Tolta mia nonna, che crede che un antropologo sia un medico specializzato in artrosi e in quella che lei chiama scropolosi (l’osteoporosi), la maggior parte delle persone sa benissimo cosa sia, anche se ad alcuni la parola antropologia evoca ancora un tizio pacato, generalmente bianco, circondato di assistenti e servitori indigeni, vestito da esploratore inglese d’inizio ‘900, alle prese con lo studio di cannibali selvaggi in lontani paradisi tropicali.

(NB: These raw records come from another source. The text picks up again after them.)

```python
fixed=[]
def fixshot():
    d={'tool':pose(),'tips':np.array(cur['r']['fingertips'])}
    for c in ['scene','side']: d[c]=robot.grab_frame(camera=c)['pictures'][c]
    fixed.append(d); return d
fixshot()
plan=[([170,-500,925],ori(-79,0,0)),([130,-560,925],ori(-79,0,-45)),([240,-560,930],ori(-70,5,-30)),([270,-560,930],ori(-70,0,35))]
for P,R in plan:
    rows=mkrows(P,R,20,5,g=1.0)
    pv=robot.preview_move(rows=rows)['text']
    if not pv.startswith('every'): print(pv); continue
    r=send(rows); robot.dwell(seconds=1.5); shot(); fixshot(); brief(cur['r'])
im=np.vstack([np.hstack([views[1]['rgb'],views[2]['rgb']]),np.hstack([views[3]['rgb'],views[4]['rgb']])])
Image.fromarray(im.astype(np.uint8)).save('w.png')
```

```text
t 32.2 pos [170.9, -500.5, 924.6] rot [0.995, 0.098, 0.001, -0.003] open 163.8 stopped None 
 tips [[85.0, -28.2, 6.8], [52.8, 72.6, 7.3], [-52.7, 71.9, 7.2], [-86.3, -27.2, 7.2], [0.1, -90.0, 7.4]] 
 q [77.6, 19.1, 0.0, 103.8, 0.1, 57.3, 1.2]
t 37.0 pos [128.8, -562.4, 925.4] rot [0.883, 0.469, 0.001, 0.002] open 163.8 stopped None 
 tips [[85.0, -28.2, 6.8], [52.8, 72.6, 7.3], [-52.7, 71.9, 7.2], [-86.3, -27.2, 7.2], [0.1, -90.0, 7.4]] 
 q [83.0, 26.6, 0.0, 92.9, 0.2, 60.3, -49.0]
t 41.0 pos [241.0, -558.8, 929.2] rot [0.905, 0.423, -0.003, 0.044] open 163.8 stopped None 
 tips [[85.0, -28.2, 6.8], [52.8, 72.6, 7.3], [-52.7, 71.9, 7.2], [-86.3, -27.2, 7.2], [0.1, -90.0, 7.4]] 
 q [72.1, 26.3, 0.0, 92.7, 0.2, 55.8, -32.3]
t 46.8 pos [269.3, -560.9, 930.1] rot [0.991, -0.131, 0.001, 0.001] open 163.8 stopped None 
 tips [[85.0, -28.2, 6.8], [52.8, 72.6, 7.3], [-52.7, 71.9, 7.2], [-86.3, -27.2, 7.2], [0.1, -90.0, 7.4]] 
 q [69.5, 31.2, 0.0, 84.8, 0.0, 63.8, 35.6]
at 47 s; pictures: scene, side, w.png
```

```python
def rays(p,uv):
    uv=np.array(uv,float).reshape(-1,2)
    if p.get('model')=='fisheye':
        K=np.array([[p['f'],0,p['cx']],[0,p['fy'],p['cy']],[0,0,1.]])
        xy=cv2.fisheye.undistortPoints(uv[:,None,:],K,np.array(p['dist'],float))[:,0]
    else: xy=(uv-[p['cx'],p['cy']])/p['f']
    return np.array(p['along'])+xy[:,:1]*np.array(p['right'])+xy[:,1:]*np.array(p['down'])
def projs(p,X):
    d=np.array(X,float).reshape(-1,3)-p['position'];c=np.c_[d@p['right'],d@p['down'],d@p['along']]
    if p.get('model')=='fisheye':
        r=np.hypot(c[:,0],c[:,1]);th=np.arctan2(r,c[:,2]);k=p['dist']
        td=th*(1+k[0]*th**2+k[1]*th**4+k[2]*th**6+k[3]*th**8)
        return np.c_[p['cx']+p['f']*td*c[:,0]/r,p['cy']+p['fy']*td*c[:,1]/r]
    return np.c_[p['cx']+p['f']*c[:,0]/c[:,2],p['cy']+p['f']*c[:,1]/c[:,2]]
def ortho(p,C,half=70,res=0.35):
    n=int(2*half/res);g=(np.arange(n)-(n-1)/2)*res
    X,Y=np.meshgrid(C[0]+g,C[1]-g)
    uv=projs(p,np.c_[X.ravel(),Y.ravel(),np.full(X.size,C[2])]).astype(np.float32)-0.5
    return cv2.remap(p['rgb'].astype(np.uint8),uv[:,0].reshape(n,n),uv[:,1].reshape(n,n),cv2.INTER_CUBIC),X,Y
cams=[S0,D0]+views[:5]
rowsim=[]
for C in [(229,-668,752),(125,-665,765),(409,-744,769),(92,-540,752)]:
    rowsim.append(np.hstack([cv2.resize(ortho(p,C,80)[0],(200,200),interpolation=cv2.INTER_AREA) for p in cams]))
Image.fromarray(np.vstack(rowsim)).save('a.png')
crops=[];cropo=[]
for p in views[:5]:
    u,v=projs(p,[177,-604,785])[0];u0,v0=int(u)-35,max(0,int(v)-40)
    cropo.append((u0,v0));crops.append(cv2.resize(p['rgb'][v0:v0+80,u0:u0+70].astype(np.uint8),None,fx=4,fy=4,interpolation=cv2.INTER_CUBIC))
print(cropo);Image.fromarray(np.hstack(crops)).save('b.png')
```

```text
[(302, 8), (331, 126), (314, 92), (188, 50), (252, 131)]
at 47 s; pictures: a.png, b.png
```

Se questo poteva essere vero appunto a inizio ‘900 oggi lo studio dell’uomo dal punto di vista sociale e culturale (sorry nonna, per la tua scropolosi devi rivolgerti a qualcun altro) si fa molto spesso “dietro casa”, cercando, analizzando e raccontando “l’altro da sé” nei capannoni pieni di anziani che giocano a bingo e tra i ragazzini che comunicano su whatsapp e vivono col naso schiacciato sui loro smartphone, nelle convention dei fandom e tra le maglie delle strettissime reti allacciate da connazionali che si sono trasferiti in un paese straniero.
Anzi, spesso le letture più interessanti e illuminanti escono fuori proprio dall’esplorazione delle nicchie, delle abitudini e dei riti che stanno proprio sotto al nostro naso, a caccia dell’esotico nel rassicurante e del rassicurante nell’esotico, che è poi esattamente il tema attorno al quale girano i contenuti di Peeps (to peep, significa, tra le altre cose, sbirciare), nuova rivista di antropologia dedicata ai non-antropologi.
Tra l’hip hop dei ghetti di Belgrado, l’enorme crescita del mercato degli smartphone in India e il fenomeno losers in Cina, il primo numero è dedicato alla tecnologia e alla sua influenza sulla cultura contemporanea. Un primo numero che non è ancora uscito, a causa del mancato raggiungimento del budget necessario su Kickstarter ma che, a quanto dicono i fondatori del magazine, pare ci sia l’intenzione di mandarlo in stampa comunque, seguendo altre strade.